Mari Elka Pangestu: Dampak Perang Dagang AS-China Tak Signifikan untuk Indonesia
Dewan Ekonomi Nasional (DEN) mengimbau masyarakat untuk tetap tenang meskipun ketegangan perdagangan antara Amerika Serikat (AS) dan China semakin meningkat. AS diketahui telah memberlakukan tarif impor sebesar 145% terhadap produk dari China, sementara China membalas dengan menetapkan tarif 125% untuk barang-barang asal AS.
Wakil Ketua DEN, Mari Elka Pangestu, menekankan bahwa masyarakat tidak perlu khawatir berlebihan dengan dampak perang dagang tersebut, karena pengaruhnya terhadap Indonesia diperkirakan tidak akan terlalu signifikan.
Saat ini, beberapa negara Asia dikenakan tarif tinggi oleh AS, seperti Kamboja (49%), Vietnam (46%), Thailand (36%), Indonesia (32%), dan Malaysia (24%), sebagai upaya untuk mengurangi defisit perdagangan AS yang semakin melebar.
“Mari mengimbau agar masyarakat tetap tenang dan tidak mudah panik,” kata Mari saat hadir dalam acara The Yudhoyono Institute yang bertema ‘Dinamika dan Perkembangan Dunia Terkini: Geopolitik, Keamanan, dan Ekonomi Global’ di Ballroom Grand Sahid Jaya, pada Minggu (13/4/2025).
Mari juga menambahkan, pemerintah perlu melakukan pendekatan negosiasi dengan AS dan China seiring dengan penundaan pengenaan tarif yang dilakukan oleh Presiden AS, Donald Trump, selama 90 hari ke sejumlah negara kecuali China.

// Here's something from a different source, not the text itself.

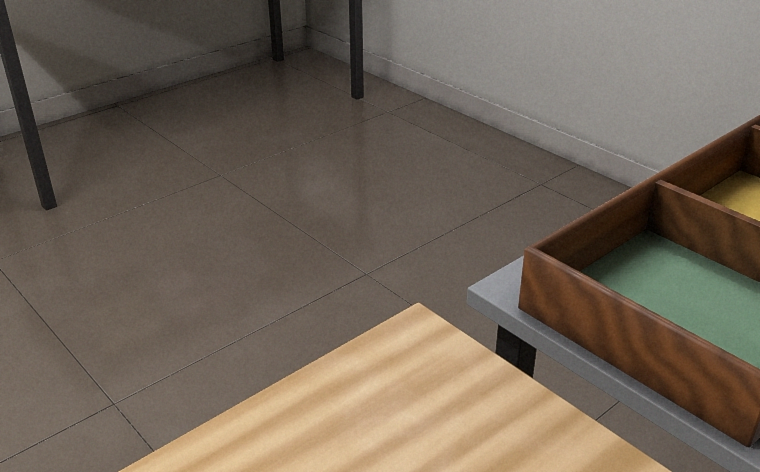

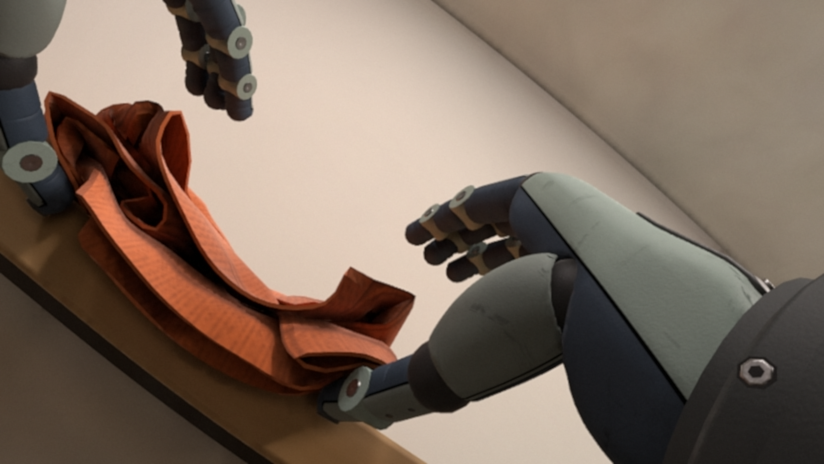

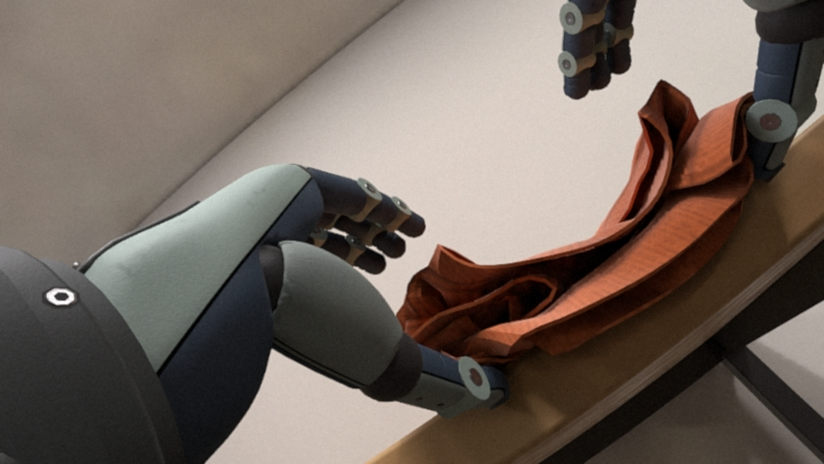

“Untuk jangka pendek, kita harus menjalin kesepakatan dengan AS, namun juga perlu berkomunikasi dengan China,” ujarnya.
Di samping itu, Mari menyatakan pentingnya reformasi dalam kebijakan perdagangan Indonesia. DEN, bersama dengan Kementerian Koordinator Bidang Perekonomian dan lembaga terkait lainnya, tengah merumuskan kebijakan baru untuk menghadapi dampak perang tarif ini.
“Reformasi ini mencakup pengurangan biaya ekonomi tinggi, penyederhanaan prosedur impor, serta peningkatan transparansi dan pengawasan dalam kebijakan-kebijakan kita,” tambah Mari.

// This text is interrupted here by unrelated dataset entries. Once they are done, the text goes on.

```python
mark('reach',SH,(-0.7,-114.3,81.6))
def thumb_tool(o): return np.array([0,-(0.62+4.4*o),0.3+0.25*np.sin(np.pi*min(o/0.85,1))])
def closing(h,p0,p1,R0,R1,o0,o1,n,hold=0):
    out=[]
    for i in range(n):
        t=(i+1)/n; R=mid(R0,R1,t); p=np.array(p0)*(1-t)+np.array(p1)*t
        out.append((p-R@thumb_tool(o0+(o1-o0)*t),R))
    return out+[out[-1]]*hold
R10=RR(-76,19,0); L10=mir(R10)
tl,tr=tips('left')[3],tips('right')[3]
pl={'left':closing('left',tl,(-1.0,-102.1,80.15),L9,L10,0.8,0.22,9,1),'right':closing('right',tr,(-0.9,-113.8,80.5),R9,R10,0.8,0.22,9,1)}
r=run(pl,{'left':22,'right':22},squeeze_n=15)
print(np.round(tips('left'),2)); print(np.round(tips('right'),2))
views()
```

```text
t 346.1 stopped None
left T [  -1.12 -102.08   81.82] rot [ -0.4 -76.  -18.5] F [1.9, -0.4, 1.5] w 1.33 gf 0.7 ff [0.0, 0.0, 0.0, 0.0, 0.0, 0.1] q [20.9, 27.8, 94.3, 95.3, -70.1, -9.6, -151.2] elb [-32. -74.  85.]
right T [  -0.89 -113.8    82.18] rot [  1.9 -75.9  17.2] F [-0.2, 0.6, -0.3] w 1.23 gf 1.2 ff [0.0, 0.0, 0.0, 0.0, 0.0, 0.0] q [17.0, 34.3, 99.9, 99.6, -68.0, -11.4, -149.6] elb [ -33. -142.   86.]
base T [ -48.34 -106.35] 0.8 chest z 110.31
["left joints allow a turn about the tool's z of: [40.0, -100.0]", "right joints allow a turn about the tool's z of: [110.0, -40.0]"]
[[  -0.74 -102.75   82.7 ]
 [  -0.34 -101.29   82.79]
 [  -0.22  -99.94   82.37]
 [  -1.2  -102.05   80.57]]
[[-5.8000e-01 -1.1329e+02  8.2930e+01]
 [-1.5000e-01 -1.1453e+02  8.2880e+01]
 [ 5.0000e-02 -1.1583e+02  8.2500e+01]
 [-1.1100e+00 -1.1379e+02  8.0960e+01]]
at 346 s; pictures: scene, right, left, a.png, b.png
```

Mari juga menyoroti perlunya pemerintah untuk melindungi sektor-sektor yang paling terpengaruh oleh kebijakan tarif tinggi AS agar mengurangi risiko pemutusan hubungan kerja (PHK) serta menjaga daya beli masyarakat.
Lebih lanjut, ia menyarankan agar pemerintah memperluas pasar ekspor bagi produk dalam negeri dan mengelola impor dengan bijak, guna menjaga keseimbangan pasar domestik yang terdampak oleh perseteruan tarif antara AS dan China.
“Kita perlu mengelola aliran barang yang masuk dari negara lain akibat pergeseran pasar ekspor yang sebelumnya ditujukan ke AS,” jelasnya. “ASEAN harus bereaksi secara kolektif, dengan fokus pada pembangunan kepercayaan di antara negara-negara anggotanya.”